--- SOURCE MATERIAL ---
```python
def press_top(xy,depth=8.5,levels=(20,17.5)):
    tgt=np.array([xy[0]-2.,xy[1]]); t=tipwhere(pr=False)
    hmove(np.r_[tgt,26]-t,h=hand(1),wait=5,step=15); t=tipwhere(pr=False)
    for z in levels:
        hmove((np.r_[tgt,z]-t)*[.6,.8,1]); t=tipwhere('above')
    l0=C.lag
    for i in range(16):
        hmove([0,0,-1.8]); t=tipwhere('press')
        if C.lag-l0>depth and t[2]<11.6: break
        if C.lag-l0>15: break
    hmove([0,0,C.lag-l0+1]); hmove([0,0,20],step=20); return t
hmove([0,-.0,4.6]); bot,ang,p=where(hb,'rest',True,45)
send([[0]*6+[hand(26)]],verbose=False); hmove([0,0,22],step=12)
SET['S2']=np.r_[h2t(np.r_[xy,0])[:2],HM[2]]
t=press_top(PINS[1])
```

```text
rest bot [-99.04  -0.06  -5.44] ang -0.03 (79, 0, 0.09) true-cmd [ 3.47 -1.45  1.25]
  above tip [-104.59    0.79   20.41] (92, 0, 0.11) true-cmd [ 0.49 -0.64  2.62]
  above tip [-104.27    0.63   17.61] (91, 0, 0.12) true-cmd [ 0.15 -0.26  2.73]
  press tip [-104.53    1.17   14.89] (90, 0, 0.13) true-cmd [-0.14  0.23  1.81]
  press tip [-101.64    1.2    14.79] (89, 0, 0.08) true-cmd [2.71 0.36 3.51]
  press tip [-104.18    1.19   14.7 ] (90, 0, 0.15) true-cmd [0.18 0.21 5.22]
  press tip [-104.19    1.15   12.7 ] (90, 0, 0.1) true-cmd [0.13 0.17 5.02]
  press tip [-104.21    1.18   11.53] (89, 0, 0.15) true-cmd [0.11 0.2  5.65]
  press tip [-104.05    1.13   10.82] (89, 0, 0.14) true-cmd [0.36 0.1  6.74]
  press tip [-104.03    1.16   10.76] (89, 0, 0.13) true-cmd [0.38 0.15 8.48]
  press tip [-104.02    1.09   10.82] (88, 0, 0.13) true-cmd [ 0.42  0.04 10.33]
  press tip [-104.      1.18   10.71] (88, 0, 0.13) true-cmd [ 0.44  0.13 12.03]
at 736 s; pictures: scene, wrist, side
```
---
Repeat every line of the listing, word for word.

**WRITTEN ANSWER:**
```python
def press_top(xy,depth=8.5,levels=(20,17.5)):
    tgt=np.array([xy[0]-2.,xy[1]]); t=tipwhere(pr=False)
    hmove(np.r_[tgt,26]-t,h=hand(1),wait=5,step=15); t=tipwhere(pr=False)
    for z in levels:
        hmove((np.r_[tgt,z]-t)*[.6,.8,1]); t=tipwhere('above')
    l0=C.lag
    for i in range(16):
        hmove([0,0,-1.8]); t=tipwhere('press')
        if C.lag-l0>depth and t[2]<11.6: break
        if C.lag-l0>15: break
    hmove([0,0,C.lag-l0+1]); hmove([0,0,20],step=20); return t
hmove([0,-.0,4.6]); bot,ang,p=where(hb,'rest',True,45)
send([[0]*6+[hand(26)]],verbose=False); hmove([0,0,22],step=12)
SET['S2']=np.r_[h2t(np.r_[xy,0])[:2],HM[2]]
t=press_top(PINS[1])
```

```text
rest bot [-99.04  -0.06  -5.44] ang -0.03 (79, 0, 0.09) true-cmd [ 3.47 -1.45  1.25]
  above tip [-104.59    0.79   20.41] (92, 0, 0.11) true-cmd [ 0.49 -0.64  2.62]
  above tip [-104.27    0.63   17.61] (91, 0, 0.12) true-cmd [ 0.15 -0.26  2.73]
  press tip [-104.53    1.17   14.89] (90, 0, 0.13) true-cmd [-0.14  0.23  1.81]
  press tip [-101.64    1.2    14.79] (89, 0, 0.08) true-cmd [2.71 0.36 3.51]
  press tip [-104.18    1.19   14.7 ] (90, 0, 0.15) true-cmd [0.18 0.21 5.22]
  press tip [-104.19    1.15   12.7 ] (90, 0, 0.1) true-cmd [0.13 0.17 5.02]
  press tip [-104.21    1.18   11.53] (89, 0, 0.15) true-cmd [0.11 0.2  5.65]
  press tip [-104.05    1.13   10.82] (89, 0, 0.14) true-cmd [0.36 0.1  6.74]
  press tip [-104.03    1.16   10.76] (89, 0, 0.13) true-cmd [0.38 0.15 8.48]
  press tip [-104.02    1.09   10.82] (88, 0, 0.13) true-cmd [ 0.42  0.04 10.33]
  press tip [-104.      1.18   10.71] (88, 0, 0.13) true-cmd [ 0.44  0.13 12.03]
at 736 s; pictures: scene, wrist, side
```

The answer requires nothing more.